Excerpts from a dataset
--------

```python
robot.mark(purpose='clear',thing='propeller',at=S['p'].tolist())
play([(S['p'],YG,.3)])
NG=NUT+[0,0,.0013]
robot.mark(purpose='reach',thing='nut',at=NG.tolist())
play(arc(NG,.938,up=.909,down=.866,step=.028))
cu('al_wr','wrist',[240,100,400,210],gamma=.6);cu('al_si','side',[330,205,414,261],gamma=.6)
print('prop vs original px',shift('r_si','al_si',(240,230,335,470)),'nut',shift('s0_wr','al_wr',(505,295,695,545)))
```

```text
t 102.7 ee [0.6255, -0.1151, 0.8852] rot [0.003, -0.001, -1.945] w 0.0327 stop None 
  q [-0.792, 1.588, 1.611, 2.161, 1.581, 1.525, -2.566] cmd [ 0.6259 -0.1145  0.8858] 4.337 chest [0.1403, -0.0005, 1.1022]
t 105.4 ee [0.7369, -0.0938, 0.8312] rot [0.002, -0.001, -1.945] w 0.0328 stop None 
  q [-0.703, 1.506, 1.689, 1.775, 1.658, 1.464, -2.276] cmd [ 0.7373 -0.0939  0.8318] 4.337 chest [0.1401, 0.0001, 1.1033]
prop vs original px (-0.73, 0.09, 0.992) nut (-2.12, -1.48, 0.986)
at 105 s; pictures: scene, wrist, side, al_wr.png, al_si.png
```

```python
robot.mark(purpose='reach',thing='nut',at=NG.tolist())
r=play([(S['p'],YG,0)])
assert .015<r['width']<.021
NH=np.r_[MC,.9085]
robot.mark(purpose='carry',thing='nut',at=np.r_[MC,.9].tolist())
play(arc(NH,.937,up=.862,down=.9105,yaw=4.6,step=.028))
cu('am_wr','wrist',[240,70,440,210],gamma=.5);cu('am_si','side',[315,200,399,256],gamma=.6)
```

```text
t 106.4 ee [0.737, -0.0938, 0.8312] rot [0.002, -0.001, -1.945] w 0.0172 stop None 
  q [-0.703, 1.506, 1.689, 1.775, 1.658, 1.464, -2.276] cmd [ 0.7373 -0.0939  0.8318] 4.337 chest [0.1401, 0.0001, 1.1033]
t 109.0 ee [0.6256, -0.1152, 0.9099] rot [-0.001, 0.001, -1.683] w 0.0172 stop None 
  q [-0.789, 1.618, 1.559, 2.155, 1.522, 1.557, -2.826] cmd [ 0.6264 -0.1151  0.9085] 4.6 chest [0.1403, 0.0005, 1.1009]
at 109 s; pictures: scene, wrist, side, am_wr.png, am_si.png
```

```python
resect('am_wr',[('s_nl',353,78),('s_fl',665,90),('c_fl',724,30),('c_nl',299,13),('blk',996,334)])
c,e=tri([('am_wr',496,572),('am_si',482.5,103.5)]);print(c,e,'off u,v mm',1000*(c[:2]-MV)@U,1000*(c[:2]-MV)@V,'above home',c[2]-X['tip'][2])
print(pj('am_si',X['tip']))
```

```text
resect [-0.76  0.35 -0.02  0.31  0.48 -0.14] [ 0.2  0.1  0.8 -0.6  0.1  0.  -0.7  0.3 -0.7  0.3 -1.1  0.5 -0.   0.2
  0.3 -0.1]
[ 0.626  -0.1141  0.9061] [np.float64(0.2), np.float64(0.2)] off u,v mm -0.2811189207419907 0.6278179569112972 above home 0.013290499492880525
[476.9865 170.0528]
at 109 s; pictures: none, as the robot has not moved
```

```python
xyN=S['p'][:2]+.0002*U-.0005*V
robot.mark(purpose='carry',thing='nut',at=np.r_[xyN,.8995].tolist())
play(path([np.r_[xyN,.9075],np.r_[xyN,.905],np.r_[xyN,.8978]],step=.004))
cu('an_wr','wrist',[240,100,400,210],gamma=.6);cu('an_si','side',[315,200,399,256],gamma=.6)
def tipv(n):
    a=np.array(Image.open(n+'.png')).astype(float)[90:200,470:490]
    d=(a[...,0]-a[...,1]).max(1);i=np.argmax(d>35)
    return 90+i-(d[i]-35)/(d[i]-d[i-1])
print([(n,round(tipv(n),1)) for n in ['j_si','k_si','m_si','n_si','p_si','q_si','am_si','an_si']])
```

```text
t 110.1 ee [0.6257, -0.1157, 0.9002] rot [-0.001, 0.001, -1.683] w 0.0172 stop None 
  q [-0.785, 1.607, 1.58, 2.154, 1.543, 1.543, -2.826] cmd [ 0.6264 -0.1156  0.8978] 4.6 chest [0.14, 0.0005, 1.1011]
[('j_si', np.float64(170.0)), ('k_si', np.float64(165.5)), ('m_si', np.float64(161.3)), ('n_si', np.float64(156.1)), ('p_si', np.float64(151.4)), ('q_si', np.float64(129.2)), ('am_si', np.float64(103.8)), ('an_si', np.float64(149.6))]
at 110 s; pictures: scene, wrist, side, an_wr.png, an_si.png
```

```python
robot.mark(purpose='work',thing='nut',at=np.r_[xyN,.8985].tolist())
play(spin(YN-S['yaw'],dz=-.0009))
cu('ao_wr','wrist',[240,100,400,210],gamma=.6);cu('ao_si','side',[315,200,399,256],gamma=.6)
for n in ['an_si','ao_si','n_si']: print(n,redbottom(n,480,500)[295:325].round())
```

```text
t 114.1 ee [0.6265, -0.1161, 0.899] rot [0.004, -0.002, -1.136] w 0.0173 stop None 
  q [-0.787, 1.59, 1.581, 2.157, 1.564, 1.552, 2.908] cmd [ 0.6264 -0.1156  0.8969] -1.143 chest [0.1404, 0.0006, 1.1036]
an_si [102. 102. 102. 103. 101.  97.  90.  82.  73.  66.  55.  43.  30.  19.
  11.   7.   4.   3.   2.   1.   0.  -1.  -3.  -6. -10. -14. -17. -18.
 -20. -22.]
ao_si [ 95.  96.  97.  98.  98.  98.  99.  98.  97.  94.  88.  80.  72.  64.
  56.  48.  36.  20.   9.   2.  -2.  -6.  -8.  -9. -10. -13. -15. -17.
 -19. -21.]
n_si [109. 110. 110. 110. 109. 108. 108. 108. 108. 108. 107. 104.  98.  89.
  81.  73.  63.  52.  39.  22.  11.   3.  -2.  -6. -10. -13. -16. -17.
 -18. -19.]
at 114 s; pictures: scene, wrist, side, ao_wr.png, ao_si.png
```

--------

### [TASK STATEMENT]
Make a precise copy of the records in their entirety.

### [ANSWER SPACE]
```python
robot.mark(purpose='clear',thing='propeller',at=S['p'].tolist())
play([(S['p'],YG,.3)])
NG=NUT+[0,0,.0013]
robot.mark(purpose='reach',thing='nut',at=NG.tolist())
play(arc(NG,.938,up=.909,down=.866,step=.028))
cu('al_wr','wrist',[240,100,400,210],gamma=.6);cu('al_si','side',[330,205,414,261],gamma=.6)
print('prop vs original px',shift('r_si','al_si',(240,230,335,470)),'nut',shift('s0_wr','al_wr',(505,295,695,545)))
```

```text
t 102.7 ee [0.6255, -0.1151, 0.8852] rot [0.003, -0.001, -1.945] w 0.0327 stop None 
  q [-0.792, 1.588, 1.611, 2.161, 1.581, 1.525, -2.566] cmd [ 0.6259 -0.1145  0.8858] 4.337 chest [0.1403, -0.0005, 1.1022]
t 105.4 ee [0.7369, -0.0938, 0.8312] rot [0.002, -0.001, -1.945] w 0.0328 stop None 
  q [-0.703, 1.506, 1.689, 1.775, 1.658, 1.464, -2.276] cmd [ 0.7373 -0.0939  0.8318] 4.337 chest [0.1401, 0.0001, 1.1033]
prop vs original px (-0.73, 0.09, 0.992) nut (-2.12, -1.48, 0.986)
at 105 s; pictures: scene, wrist, side, al_wr.png, al_si.png
```

```python
robot.mark(purpose='reach',thing='nut',at=NG.tolist())
r=play([(S['p'],YG,0)])
assert .015<r['width']<.021
NH=np.r_[MC,.9085]
robot.mark(purpose='carry',thing='nut',at=np.r_[MC,.9].tolist())
play(arc(NH,.937,up=.862,down=.9105,yaw=4.6,step=.028))
cu('am_wr','wrist',[240,70,440,210],gamma=.5);cu('am_si','side',[315,200,399,256],gamma=.6)
```

```text
t 106.4 ee [0.737, -0.0938, 0.8312] rot [0.002, -0.001, -1.945] w 0.0172 stop None 
  q [-0.703, 1.506, 1.689, 1.775, 1.658, 1.464, -2.276] cmd [ 0.7373 -0.0939  0.8318] 4.337 chest [0.1401, 0.0001, 1.1033]
t 109.0 ee [0.6256, -0.1152, 0.9099] rot [-0.001, 0.001, -1.683] w 0.0172 stop None 
  q [-0.789, 1.618, 1.559, 2.155, 1.522, 1.557, -2.826] cmd [ 0.6264 -0.1151  0.9085] 4.6 chest [0.1403, 0.0005, 1.1009]
at 109 s; pictures: scene, wrist, side, am_wr.png, am_si.png
```

```python
resect('am_wr',[('s_nl',353,78),('s_fl',665,90),('c_fl',724,30),('c_nl',299,13),('blk',996,334)])
c,e=tri([('am_wr',496,572),('am_si',482.5,103.5)]);print(c,e,'off u,v mm',1000*(c[:2]-MV)@U,1000*(c[:2]-MV)@V,'above home',c[2]-X['tip'][2])
print(pj('am_si',X['tip']))
```

```text
resect [-0.76  0.35 -0.02  0.31  0.48 -0.14] [ 0.2  0.1  0.8 -0.6  0.1  0.  -0.7  0.3 -0.7  0.3 -1.1  0.5 -0.   0.2
  0.3 -0.1]
[ 0.626  -0.1141  0.9061] [np.float64(0.2), np.float64(0.2)] off u,v mm -0.2811189207419907 0.6278179569112972 above home 0.013290499492880525
[476.9865 170.0528]
at 109 s; pictures: none, as the robot has not moved
```

```python
xyN=S['p'][:2]+.0002*U-.0005*V
robot.mark(purpose='carry',thing='nut',at=np.r_[xyN,.8995].tolist())
play(path([np.r_[xyN,.9075],np.r_[xyN,.905],np.r_[xyN,.8978]],step=.004))
cu('an_wr','wrist',[240,100,400,210],gamma=.6);cu('an_si','side',[315,200,399,256],gamma=.6)
def tipv(n):
    a=np.array(Image.open(n+'.png')).astype(float)[90:200,470:490]
    d=(a[...,0]-a[...,1]).max(1);i=np.argmax(d>35)
    return 90+i-(d[i]-35)/(d[i]-d[i-1])
print([(n,round(tipv(n),1)) for n in ['j_si','k_si','m_si','n_si','p_si','q_si','am_si','an_si']])
```

```text
t 110.1 ee [0.6257, -0.1157, 0.9002] rot [-0.001, 0.001, -1.683] w 0.0172 stop None 
  q [-0.785, 1.607, 1.58, 2.154, 1.543, 1.543, -2.826] cmd [ 0.6264 -0.1156  0.8978] 4.6 chest [0.14, 0.0005, 1.1011]
[('j_si', np.float64(170.0)), ('k_si', np.float64(165.5)), ('m_si', np.float64(161.3)), ('n_si', np.float64(156.1)), ('p_si', np.float64(151.4)), ('q_si', np.float64(129.2)), ('am_si', np.float64(103.8)), ('an_si', np.float64(149.6))]
at 110 s; pictures: scene, wrist, side, an_wr.png, an_si.png
```

```python
robot.mark(purpose='work',thing='nut',at=np.r_[xyN,.8985].tolist())
play(spin(YN-S['yaw'],dz=-.0009))
cu('ao_wr','wrist',[240,100,400,210],gamma=.6);cu('ao_si','side',[315,200,399,256],gamma=.6)
for n in ['an_si','ao_si','n_si']: print(n,redbottom(n,480,500)[295:325].round())
```

```text
t 114.1 ee [0.6265, -0.1161, 0.899] rot [0.004, -0.002, -1.136] w 0.0173 stop None 
  q [-0.787, 1.59, 1.581, 2.157, 1.564, 1.552, 2.908] cmd [ 0.6264 -0.1156  0.8969] -1.143 chest [0.1404, 0.0006, 1.1036]
an_si [102. 102. 102. 103. 101.  97.  90.  82.  73.  66.  55.  43.  30.  19.
  11.   7.   4.   3.   2.   1.   0.  -1.  -3.  -6. -10. -14. -17. -18.
 -20. -22.]
ao_si [ 95.  96.  97.  98.  98.  98.  99.  98.  97.  94.  88.  80.  72.  64.
  56.  48.  36.  20.   9.   2.  -2.  -6.  -8.  -9. -10. -13. -15. -17.
 -19. -21.]
n_si [109. 110. 110. 110. 109. 108. 108. 108. 108. 108. 107. 104.  98.  89.
  81.  73.  63.  52.  39.  22.  11.   3.  -2.  -6. -10. -13. -16. -17.
 -18. -19.]
at 114 s; pictures: scene, wrist, side, ao_wr.png, ao_si.png
```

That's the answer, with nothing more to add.